To be clear, there is no easy way out of this (and… welcome to parenthood!). Teenagers are shrewd observers, and they can’t be fooled. It doesn’t matter what you say. What you do matters. Who you are matters. The rules are an extension of the school’s hashkafah, and if you use your privileged adult status to ignore them, and more critically, the values they represent, then you may want to consider the possibility that in some key areas you are not in alignment with the school’s hashkafah. In that case, your disregard would communicate two confusing and potentially damaging messages to your vulnerable teen: One, that the school’s values are not actually important or relevant to “us,” and two, that these rules are essentially about power and control — not about right and wrong, not about growth and striving and self-development and Yiddishkeit.
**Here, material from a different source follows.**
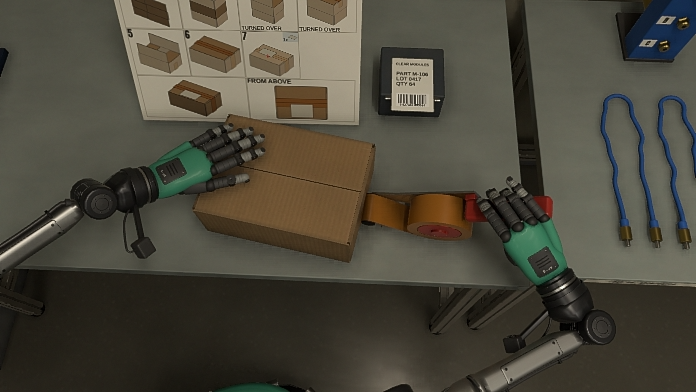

In that case, while your daughter may keep the rules while she attends the school, the beautiful and important values they represent will never be more than skin deep.

There are some cases where the school options are very limited, and parents may have no choice but to send their daughter to a school that is indeed not a great hashkafic fit. In that case, you may want discuss with your spouse and your rav where you stand and where the differences exist with the school. And then, speak to your daughter about it. Explain the differences to her, which legitimate and Torahdig places both schools of thought are coming from, and what new and different messages and values she should expect to encounter. Always speak respectfully of the school and administration, and leave the door to you, your spouse, and your rav open to her as she navigates her way forward.

Wishing both you and your daughter four wonderful years of inspiration and growth!